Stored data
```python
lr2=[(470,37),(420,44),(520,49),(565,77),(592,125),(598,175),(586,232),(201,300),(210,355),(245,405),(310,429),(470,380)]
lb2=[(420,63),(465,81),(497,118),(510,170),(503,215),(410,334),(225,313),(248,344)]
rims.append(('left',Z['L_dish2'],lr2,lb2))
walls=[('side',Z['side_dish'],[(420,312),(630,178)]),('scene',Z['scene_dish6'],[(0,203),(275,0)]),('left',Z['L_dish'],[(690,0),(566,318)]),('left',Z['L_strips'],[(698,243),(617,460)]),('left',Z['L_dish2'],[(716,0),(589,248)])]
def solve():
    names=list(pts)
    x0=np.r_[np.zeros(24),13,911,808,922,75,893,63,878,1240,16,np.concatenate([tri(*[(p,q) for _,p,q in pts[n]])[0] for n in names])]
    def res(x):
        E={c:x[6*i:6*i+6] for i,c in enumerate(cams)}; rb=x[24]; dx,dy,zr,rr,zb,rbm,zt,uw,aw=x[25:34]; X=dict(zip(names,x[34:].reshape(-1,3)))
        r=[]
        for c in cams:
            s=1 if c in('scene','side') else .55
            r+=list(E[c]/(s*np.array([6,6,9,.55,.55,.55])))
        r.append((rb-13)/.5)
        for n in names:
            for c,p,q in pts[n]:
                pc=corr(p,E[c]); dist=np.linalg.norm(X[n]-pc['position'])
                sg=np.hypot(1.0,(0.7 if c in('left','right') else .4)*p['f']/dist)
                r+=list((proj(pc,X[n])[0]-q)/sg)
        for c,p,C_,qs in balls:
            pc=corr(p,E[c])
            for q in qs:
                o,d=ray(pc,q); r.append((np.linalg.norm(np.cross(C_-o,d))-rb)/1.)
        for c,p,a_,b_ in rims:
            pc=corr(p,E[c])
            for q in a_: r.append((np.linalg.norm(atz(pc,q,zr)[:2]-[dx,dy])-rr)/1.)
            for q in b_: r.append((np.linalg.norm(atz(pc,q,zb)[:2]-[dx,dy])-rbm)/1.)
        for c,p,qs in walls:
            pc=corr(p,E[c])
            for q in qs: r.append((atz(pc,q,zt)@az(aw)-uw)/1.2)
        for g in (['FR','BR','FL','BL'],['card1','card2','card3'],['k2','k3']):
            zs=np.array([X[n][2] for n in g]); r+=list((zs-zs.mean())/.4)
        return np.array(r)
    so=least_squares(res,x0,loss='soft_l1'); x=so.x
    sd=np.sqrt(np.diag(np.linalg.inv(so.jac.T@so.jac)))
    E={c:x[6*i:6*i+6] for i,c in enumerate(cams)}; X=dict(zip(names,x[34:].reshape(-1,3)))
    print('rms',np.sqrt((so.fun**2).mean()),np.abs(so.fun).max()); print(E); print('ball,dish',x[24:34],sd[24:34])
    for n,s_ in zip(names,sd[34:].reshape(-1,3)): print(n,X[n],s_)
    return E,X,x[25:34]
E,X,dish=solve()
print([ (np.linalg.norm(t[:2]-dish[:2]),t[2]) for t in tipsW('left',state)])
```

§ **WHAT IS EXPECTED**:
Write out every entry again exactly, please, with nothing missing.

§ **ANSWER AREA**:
```python
lr2=[(470,37),(420,44),(520,49),(565,77),(592,125),(598,175),(586,232),(201,300),(210,355),(245,405),(310,429),(470,380)]
lb2=[(420,63),(465,81),(497,118),(510,170),(503,215),(410,334),(225,313),(248,344)]
rims.append(('left',Z['L_dish2'],lr2,lb2))
walls=[('side',Z['side_dish'],[(420,312),(630,178)]),('scene',Z['scene_dish6'],[(0,203),(275,0)]),('left',Z['L_dish'],[(690,0),(566,318)]),('left',Z['L_strips'],[(698,243),(617,460)]),('left',Z['L_dish2'],[(716,0),(589,248)])]
def solve():
    names=list(pts)
    x0=np.r_[np.zeros(24),13,911,808,922,75,893,63,878,1240,16,np.concatenate([tri(*[(p,q) for _,p,q in pts[n]])[0] for n in names])]
    def res(x):
        E={c:x[6*i:6*i+6] for i,c in enumerate(cams)}; rb=x[24]; dx,dy,zr,rr,zb,rbm,zt,uw,aw=x[25:34]; X=dict(zip(names,x[34:].reshape(-1,3)))
        r=[]
        for c in cams:
            s=1 if c in('scene','side') else .55
            r+=list(E[c]/(s*np.array([6,6,9,.55,.55,.55])))
        r.append((rb-13)/.5)
        for n in names:
            for c,p,q in pts[n]:
                pc=corr(p,E[c]); dist=np.linalg.norm(X[n]-pc['position'])
                sg=np.hypot(1.0,(0.7 if c in('left','right') else .4)*p['f']/dist)
                r+=list((proj(pc,X[n])[0]-q)/sg)
        for c,p,C_,qs in balls:
            pc=corr(p,E[c])
            for q in qs:
                o,d=ray(pc,q); r.append((np.linalg.norm(np.cross(C_-o,d))-rb)/1.)
        for c,p,a_,b_ in rims:
            pc=corr(p,E[c])
            for q in a_: r.append((np.linalg.norm(atz(pc,q,zr)[:2]-[dx,dy])-rr)/1.)
            for q in b_: r.append((np.linalg.norm(atz(pc,q,zb)[:2]-[dx,dy])-rbm)/1.)
        for c,p,qs in walls:
            pc=corr(p,E[c])
            for q in qs: r.append((atz(pc,q,zt)@az(aw)-uw)/1.2)
        for g in (['FR','BR','FL','BL'],['card1','card2','card3'],['k2','k3']):
            zs=np.array([X[n][2] for n in g]); r+=list((zs-zs.mean())/.4)
        return np.array(r)
    so=least_squares(res,x0,loss='soft_l1'); x=so.x
    sd=np.sqrt(np.diag(np.linalg.inv(so.jac.T@so.jac)))
    E={c:x[6*i:6*i+6] for i,c in enumerate(cams)}; X=dict(zip(names,x[34:].reshape(-1,3)))
    print('rms',np.sqrt((so.fun**2).mean()),np.abs(so.fun).max()); print(E); print('ball,dish',x[24:34],sd[24:34])
    for n,s_ in zip(names,sd[34:].reshape(-1,3)): print(n,X[n],s_)
    return E,X,x[25:34]
E,X,dish=solve()
print([ (np.linalg.norm(t[:2]-dish[:2]),t[2]) for t in tipsW('left',state)])
```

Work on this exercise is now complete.